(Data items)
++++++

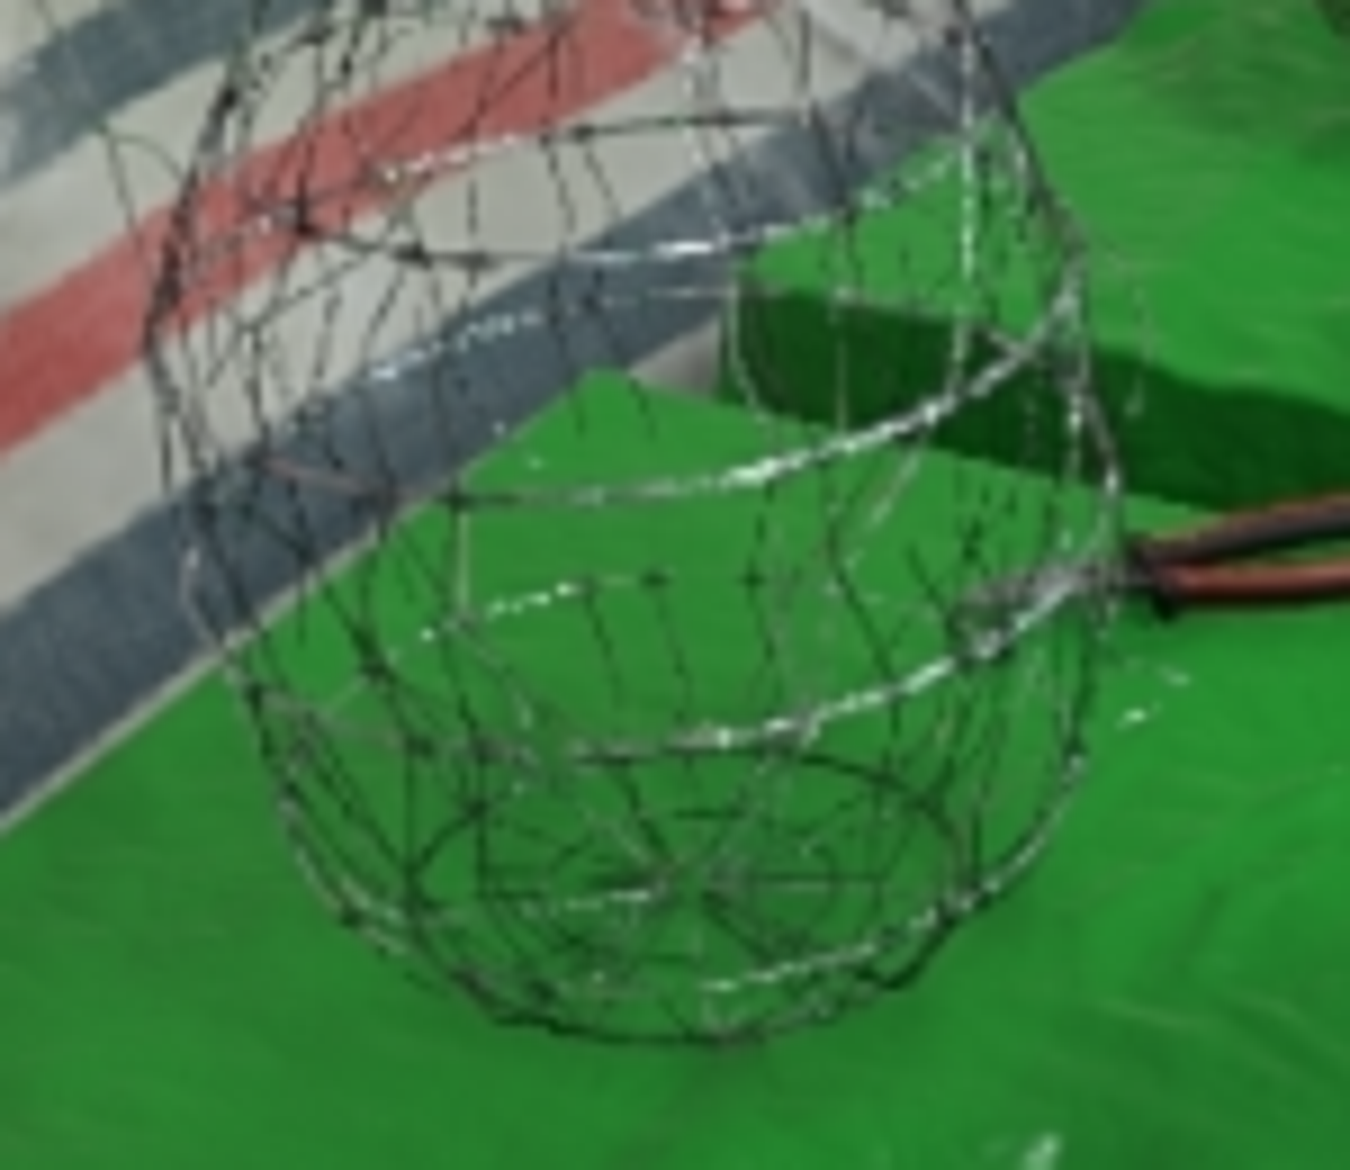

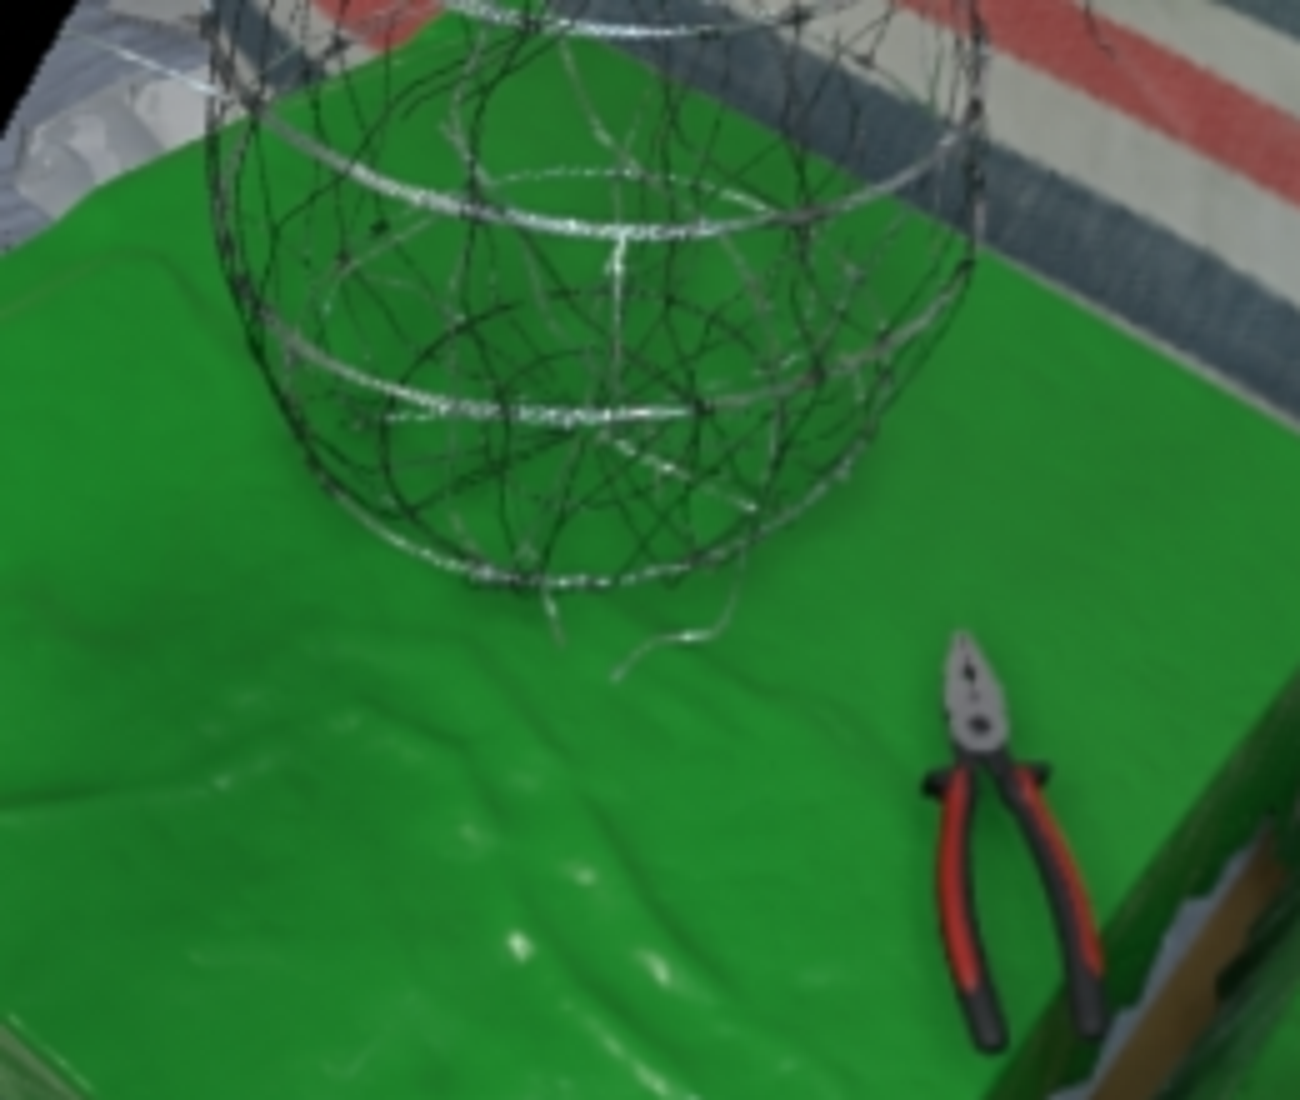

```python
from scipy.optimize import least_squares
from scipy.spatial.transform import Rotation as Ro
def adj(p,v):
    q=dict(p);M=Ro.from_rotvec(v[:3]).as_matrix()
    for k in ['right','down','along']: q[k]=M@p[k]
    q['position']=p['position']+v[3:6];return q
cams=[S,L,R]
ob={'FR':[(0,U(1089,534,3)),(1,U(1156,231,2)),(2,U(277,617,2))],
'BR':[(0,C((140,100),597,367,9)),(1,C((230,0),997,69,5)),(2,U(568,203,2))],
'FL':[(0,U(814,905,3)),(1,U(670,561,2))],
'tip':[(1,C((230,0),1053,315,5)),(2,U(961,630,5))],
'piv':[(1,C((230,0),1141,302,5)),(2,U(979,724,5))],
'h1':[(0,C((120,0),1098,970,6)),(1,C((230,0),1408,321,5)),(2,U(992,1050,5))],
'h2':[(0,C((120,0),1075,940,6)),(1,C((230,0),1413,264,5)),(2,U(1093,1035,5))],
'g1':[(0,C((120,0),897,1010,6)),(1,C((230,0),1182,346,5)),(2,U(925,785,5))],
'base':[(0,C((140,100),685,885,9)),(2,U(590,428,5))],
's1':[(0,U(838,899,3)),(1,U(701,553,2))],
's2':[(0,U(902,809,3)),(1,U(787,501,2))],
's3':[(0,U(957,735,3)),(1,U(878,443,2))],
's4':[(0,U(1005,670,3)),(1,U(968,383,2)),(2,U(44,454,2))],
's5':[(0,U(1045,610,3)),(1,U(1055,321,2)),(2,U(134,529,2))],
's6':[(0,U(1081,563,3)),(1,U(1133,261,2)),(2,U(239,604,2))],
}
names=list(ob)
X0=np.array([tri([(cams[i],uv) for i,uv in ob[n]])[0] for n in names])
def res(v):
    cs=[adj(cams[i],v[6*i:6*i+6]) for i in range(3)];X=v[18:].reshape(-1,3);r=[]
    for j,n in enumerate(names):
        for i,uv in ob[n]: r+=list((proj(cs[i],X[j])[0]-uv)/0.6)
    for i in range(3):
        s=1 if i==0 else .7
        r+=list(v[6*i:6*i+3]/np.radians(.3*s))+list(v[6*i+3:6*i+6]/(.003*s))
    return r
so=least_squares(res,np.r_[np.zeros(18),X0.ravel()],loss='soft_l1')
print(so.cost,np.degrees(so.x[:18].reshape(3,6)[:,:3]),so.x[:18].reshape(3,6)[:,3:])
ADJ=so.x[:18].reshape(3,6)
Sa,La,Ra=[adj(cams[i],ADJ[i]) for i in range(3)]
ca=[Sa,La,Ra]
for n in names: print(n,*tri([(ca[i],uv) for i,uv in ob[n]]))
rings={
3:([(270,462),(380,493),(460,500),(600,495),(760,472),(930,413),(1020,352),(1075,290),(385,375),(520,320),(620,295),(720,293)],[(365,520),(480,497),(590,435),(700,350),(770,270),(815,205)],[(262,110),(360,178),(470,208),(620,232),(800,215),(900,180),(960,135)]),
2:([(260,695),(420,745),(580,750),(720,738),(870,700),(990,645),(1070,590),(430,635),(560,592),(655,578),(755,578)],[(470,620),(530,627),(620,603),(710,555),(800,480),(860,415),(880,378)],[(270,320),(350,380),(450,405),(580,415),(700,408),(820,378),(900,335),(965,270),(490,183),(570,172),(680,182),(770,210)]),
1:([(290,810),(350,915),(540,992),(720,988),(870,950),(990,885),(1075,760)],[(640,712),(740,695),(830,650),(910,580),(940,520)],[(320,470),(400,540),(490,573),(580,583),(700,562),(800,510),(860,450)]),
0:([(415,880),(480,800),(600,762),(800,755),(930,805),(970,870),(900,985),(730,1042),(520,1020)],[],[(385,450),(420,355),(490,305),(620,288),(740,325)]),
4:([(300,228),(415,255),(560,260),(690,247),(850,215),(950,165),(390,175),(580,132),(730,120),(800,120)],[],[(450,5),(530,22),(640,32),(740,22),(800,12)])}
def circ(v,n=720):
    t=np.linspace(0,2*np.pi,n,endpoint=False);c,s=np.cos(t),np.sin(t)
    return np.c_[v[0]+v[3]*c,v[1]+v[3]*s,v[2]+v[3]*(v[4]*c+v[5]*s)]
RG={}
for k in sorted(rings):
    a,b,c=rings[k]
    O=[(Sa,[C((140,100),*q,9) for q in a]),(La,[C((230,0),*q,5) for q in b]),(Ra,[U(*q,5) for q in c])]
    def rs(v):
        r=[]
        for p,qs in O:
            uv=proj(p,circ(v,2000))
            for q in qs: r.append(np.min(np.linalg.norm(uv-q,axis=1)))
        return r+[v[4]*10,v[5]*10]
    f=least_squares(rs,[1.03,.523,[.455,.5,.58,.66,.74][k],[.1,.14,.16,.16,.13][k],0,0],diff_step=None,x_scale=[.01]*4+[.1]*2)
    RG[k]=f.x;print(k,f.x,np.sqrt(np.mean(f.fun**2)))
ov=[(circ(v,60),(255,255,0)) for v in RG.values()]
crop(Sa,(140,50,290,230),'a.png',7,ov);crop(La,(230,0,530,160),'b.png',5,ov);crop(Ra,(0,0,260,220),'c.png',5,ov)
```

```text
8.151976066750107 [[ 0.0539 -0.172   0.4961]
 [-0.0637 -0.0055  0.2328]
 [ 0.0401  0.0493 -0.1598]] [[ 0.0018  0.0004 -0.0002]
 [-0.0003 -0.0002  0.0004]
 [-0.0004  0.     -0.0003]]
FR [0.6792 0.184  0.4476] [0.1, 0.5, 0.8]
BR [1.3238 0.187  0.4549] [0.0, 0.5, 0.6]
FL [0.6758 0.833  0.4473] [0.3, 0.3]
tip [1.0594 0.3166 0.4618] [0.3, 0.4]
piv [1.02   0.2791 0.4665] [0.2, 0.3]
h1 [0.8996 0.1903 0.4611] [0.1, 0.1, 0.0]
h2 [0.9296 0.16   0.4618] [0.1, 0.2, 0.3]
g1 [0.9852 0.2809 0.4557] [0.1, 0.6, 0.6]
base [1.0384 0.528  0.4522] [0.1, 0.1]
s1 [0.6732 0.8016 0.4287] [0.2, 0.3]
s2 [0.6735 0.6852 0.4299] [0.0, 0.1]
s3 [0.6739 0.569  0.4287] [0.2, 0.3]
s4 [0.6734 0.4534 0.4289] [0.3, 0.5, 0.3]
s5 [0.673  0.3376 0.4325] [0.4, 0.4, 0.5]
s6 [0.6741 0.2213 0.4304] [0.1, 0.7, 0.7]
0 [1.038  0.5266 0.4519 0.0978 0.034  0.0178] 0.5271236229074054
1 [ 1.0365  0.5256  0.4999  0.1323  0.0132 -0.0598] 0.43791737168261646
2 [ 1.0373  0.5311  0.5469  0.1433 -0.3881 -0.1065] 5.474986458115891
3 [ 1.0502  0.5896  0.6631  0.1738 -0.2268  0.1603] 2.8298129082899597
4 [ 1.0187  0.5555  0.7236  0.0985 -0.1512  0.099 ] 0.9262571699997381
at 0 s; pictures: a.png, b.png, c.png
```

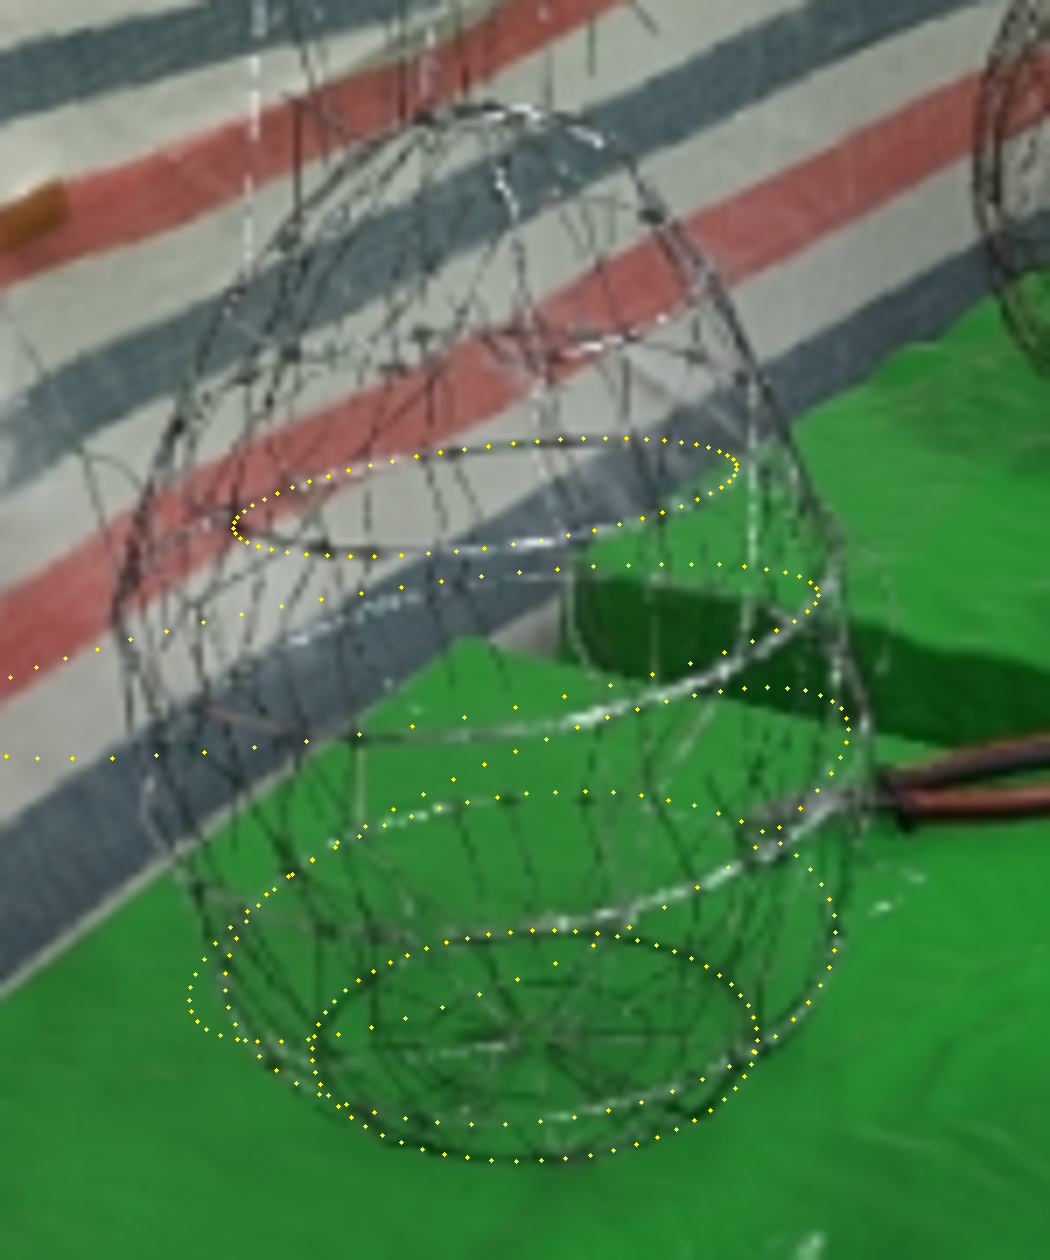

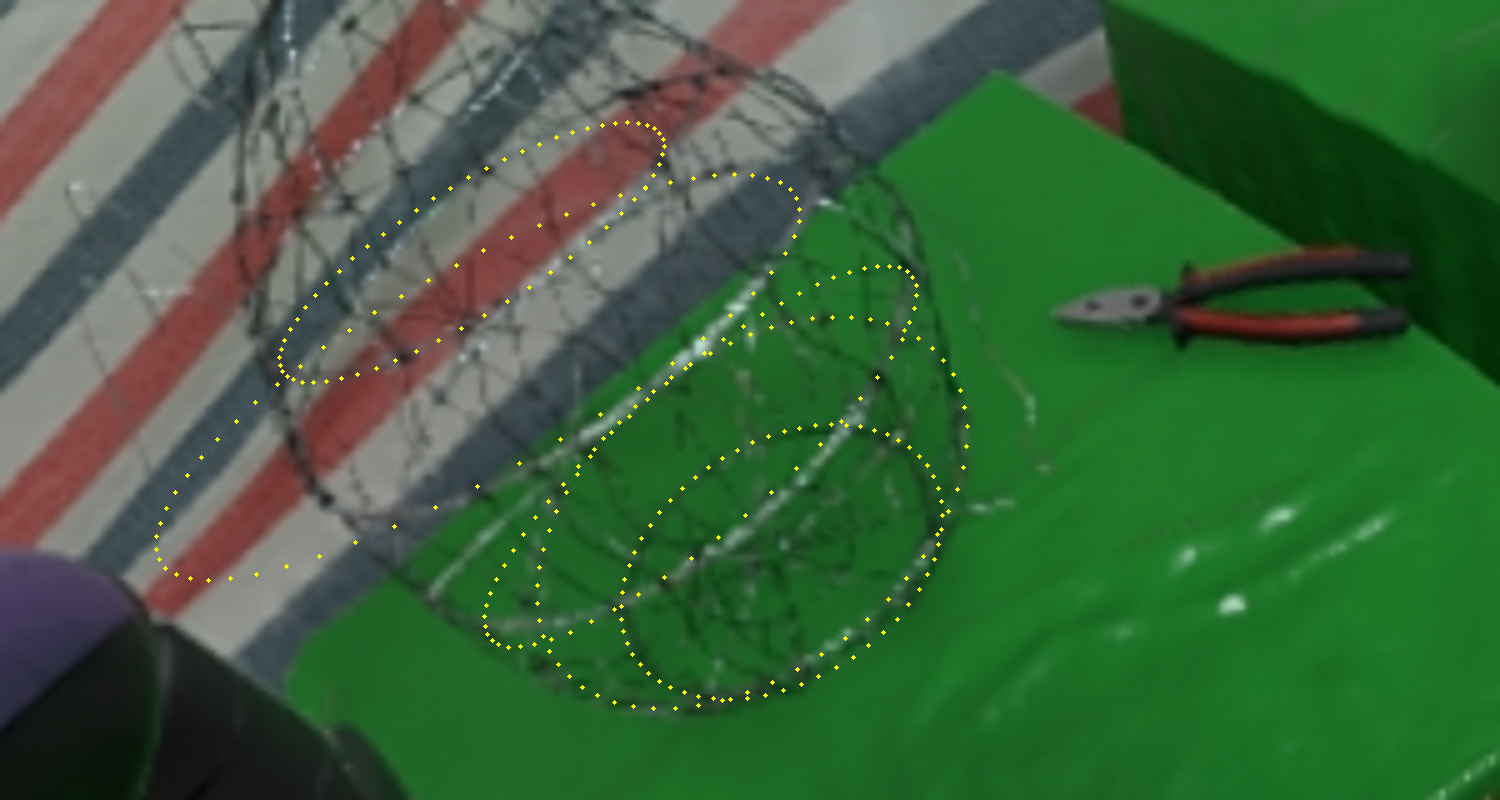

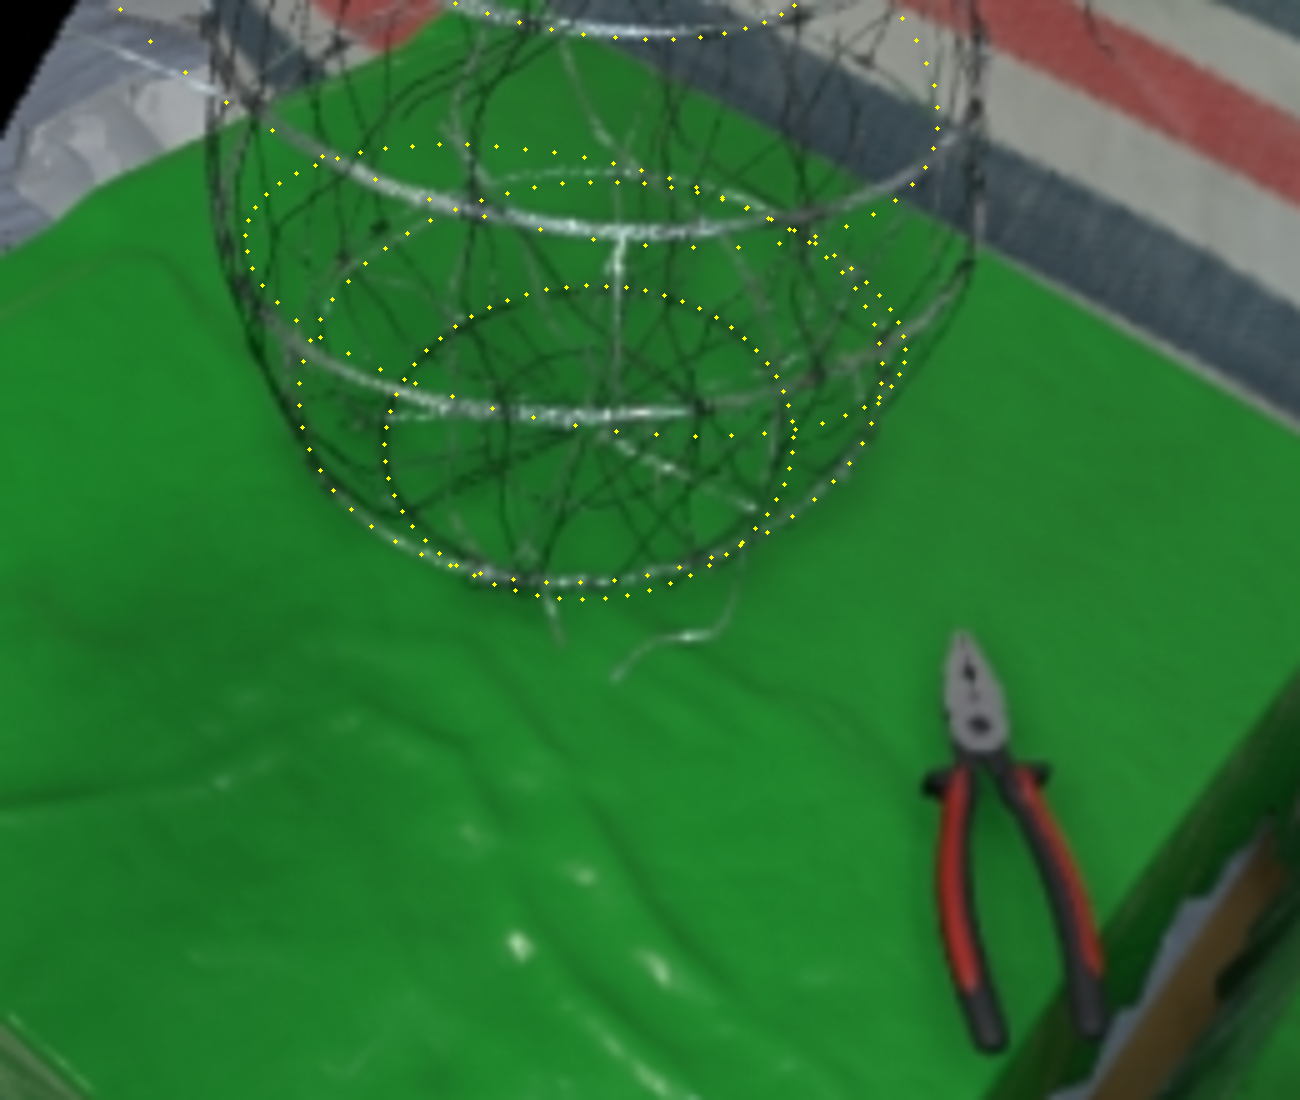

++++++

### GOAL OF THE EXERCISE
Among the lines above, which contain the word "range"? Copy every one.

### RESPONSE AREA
    cs=[adj(cams[i],v[6*i:6*i+6]) for i in range(3)];X=v[18:].reshape(-1,3);r=[]
    for i in range(3):
Sa,La,Ra=[adj(cams[i],ADJ[i]) for i in range(3)]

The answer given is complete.